Nigeria’s political elite, as Skiar (2006: 3) observed

Vie for power and control over the vast spoils of office”. The centralized political and economic structures “made the military and civilian individuals who controlled key state posts fabulously wealthy, while 70% of Nigerians fell into abject poverty.

Poor leadership has led to stagnation, and alienation of the citizenry, causing

a low level of sense of belonging and none identifying with the political system (Mayer,  1996: 10). According to Kew (2006:21): The Nigerian government remains distant from serving the interest of its people.
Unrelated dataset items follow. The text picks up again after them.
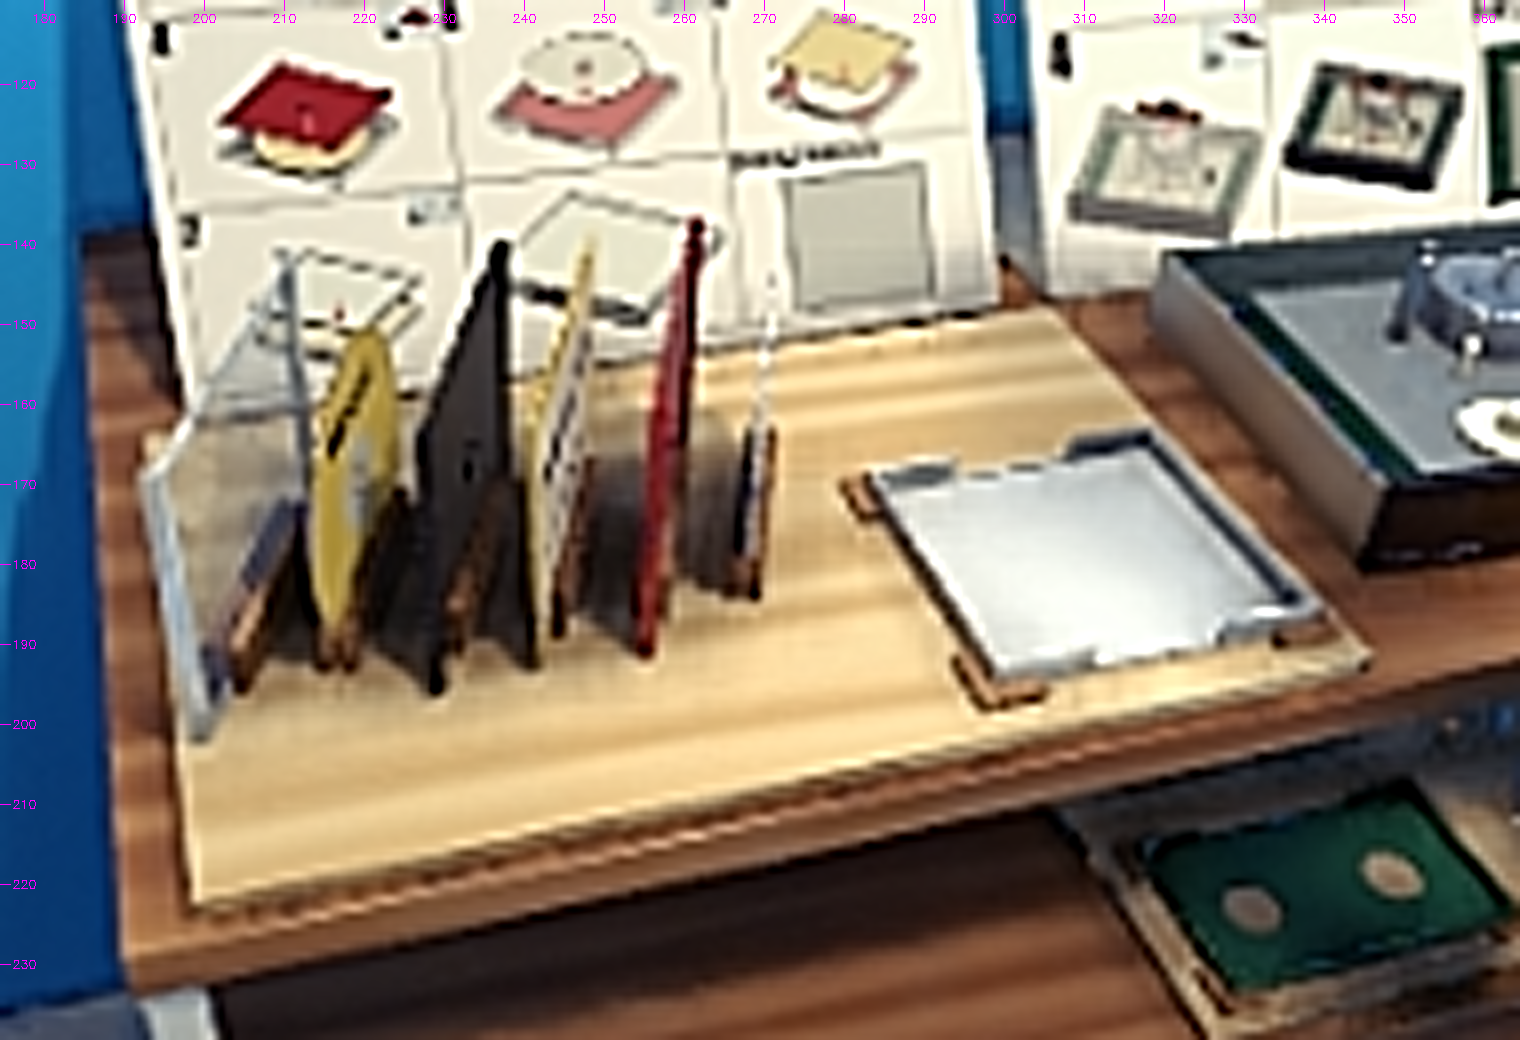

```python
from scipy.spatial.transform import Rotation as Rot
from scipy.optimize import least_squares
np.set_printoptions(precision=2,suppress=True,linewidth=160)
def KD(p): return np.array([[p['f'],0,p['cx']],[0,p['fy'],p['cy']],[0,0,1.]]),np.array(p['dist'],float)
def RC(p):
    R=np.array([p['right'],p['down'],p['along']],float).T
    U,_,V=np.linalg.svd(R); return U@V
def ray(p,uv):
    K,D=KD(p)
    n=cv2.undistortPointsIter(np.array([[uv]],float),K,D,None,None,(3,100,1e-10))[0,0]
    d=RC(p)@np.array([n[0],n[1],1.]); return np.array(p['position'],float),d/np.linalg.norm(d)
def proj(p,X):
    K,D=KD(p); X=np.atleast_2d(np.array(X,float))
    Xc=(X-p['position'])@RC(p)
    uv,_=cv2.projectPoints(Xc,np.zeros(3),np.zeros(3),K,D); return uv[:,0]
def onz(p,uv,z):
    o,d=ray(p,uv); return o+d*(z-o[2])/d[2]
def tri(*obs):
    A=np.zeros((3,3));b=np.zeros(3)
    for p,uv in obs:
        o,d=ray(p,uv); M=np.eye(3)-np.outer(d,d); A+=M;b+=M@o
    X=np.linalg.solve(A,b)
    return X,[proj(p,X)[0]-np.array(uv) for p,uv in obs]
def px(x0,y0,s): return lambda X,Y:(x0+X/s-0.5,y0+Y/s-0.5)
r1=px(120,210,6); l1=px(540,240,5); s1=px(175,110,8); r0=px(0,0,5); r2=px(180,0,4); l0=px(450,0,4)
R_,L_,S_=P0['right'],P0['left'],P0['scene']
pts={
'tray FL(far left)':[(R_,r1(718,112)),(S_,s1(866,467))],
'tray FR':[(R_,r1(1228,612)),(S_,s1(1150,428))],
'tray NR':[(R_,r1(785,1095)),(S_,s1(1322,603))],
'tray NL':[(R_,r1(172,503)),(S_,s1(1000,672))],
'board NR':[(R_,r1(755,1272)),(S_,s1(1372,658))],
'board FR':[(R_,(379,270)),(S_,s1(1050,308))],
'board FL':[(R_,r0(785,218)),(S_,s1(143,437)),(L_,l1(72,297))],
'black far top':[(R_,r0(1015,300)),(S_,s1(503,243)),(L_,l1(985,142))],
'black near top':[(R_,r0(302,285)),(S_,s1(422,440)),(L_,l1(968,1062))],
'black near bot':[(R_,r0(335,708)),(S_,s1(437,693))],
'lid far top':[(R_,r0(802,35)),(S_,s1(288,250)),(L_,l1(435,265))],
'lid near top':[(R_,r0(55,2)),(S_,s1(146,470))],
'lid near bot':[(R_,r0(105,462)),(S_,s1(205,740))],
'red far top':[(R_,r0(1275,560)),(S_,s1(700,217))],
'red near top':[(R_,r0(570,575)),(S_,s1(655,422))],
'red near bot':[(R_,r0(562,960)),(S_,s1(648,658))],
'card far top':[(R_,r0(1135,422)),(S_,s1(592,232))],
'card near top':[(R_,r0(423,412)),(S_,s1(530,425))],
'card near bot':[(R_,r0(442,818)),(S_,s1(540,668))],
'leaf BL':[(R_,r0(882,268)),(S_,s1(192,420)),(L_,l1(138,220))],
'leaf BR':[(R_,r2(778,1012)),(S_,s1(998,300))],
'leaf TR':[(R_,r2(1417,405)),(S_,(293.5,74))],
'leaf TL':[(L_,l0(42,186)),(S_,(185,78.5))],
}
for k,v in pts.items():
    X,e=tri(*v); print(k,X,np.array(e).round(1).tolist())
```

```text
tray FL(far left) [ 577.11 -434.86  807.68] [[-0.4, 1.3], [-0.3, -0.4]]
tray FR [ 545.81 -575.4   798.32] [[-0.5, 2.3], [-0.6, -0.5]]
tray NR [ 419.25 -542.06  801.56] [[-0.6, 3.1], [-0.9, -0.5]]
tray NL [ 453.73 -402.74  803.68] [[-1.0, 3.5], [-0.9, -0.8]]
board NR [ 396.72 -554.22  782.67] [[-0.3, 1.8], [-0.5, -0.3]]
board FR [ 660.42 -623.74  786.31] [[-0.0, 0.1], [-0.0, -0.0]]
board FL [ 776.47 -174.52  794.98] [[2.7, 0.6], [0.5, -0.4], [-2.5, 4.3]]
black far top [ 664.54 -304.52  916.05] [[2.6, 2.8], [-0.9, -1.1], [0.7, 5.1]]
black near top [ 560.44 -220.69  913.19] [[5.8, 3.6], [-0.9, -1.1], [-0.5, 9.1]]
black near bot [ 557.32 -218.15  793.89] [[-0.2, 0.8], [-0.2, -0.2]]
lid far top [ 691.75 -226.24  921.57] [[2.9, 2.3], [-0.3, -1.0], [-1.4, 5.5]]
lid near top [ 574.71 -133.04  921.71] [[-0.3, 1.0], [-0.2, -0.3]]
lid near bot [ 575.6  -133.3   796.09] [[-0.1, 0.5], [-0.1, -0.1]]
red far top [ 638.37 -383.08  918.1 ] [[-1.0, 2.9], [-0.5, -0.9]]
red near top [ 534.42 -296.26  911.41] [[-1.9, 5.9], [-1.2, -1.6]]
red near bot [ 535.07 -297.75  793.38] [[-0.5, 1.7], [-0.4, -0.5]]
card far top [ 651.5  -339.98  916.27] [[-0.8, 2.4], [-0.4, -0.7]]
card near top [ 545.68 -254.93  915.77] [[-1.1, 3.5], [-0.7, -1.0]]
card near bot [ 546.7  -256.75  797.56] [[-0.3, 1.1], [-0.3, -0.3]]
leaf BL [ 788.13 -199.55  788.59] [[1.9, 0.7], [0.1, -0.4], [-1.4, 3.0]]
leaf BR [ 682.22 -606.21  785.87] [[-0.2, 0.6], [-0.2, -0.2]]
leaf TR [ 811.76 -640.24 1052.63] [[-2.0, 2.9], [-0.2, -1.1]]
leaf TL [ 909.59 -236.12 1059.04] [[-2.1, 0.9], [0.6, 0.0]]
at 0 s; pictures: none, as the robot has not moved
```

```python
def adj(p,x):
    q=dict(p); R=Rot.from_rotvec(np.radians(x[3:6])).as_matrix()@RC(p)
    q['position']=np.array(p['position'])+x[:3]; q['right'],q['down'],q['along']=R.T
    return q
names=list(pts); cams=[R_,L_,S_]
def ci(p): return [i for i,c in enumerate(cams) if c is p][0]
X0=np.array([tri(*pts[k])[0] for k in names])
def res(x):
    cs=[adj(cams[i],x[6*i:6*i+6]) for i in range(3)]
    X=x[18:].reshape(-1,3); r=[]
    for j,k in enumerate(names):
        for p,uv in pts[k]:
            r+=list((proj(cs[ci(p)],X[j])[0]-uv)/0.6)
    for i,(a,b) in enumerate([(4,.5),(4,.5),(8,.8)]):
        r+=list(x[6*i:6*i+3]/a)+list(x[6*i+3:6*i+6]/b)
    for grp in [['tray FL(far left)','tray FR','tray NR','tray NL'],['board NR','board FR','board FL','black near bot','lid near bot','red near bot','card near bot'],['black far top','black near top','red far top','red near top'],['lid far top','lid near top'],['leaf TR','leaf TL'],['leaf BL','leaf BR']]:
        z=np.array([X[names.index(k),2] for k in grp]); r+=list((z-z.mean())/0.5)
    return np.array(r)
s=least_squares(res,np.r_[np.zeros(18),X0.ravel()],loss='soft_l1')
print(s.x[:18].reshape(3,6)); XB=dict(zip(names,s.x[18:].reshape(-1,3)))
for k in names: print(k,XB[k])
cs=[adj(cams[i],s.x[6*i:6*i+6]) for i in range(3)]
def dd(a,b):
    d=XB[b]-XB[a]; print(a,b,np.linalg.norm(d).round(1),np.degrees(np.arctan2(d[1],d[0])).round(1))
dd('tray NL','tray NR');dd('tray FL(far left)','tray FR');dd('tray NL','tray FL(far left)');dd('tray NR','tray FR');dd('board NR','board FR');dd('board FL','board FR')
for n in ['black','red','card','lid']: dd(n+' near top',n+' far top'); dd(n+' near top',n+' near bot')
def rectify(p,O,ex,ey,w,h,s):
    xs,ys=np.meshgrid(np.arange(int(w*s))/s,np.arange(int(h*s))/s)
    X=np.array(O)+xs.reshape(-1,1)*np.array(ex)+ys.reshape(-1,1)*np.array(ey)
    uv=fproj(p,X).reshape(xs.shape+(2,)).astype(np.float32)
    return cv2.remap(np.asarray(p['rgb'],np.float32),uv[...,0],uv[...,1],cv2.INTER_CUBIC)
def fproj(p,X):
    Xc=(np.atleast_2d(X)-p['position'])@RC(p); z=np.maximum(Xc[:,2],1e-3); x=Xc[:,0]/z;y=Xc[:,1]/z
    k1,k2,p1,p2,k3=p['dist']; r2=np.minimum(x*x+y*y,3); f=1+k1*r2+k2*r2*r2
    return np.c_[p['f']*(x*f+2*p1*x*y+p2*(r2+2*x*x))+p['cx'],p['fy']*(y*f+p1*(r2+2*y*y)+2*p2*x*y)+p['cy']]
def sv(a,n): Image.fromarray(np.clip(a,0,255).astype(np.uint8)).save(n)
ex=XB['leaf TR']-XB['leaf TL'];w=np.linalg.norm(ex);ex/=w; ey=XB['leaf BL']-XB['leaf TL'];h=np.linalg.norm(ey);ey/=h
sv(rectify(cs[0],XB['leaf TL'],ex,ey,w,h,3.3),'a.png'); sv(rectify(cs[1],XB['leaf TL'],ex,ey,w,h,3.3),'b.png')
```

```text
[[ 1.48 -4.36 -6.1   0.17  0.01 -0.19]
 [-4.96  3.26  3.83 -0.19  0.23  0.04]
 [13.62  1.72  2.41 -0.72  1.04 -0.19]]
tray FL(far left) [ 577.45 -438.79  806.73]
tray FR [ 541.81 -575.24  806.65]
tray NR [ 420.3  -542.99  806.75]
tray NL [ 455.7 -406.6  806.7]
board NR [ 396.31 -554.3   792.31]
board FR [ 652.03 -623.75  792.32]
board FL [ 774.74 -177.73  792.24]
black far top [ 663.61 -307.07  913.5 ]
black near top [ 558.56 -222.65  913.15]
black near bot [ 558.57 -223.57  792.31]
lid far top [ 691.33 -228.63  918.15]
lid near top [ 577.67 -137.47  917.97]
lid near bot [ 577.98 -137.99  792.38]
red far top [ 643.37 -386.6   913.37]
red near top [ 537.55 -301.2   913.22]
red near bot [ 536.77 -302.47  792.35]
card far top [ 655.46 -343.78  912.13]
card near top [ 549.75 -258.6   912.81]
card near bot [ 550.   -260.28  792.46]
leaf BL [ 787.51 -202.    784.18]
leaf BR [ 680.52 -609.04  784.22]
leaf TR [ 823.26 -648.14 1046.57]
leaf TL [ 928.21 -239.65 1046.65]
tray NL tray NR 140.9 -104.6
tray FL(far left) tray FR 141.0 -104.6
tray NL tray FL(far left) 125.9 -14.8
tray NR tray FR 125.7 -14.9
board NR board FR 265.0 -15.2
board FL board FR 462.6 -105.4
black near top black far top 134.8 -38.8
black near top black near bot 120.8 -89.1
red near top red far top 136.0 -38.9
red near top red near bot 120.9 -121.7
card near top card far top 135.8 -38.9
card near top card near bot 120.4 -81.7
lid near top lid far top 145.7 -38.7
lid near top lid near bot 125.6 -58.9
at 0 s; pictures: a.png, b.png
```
The powerful mandarin who built vast patronage networks during the military days and their personal fortunes dominates politics at the federal state, and local levels of the Nigerian federation. Moreover, many of those so-called “godfathers” have been cultivating personal militias to secure their positions, promoting a local arm race in some regions. even though several governors one under indictment for money laundering abroad and others are being investigated at home. The bonanza continues at public coffers for these power holders, while basic infrastructure in many parts of the country remains as dilapidated as it was under military rule.

It is the situation that Ake (1995: 2-5) indicated as the product of the pattern of state affairs in the developing world. According to him, the high premium on political power, and the attendant intense struggle for it, further hinders national development for the promotion of the personal interests of the political leaders. Eke further observed that:

Besieged by a multitude of hostility forces, most of the leaders in Africa are political insecure. They are as completely engrossed in the struggle for survival that they are hardly able to address the problem of development.

Skiar (2006: 3-4) noted that the leadership problem in the Nigerian polity

was a manifestation of the dysfunctional pattern of the years of military interregnum. The leadership pattern in Nigeria lacks the necessary focus capable of instilling national development and promotes political stability. Rather,

Nigerian leaders are preoccupied with their desires for the appropriation and privatization of the Nigerian state. The fall of the second Republic, for instance, was precipitated by the pervasive corruption and, the attendant political violence that greeted electoral manipulations, in a bid to stick to power (Ayeni, 1988: 30).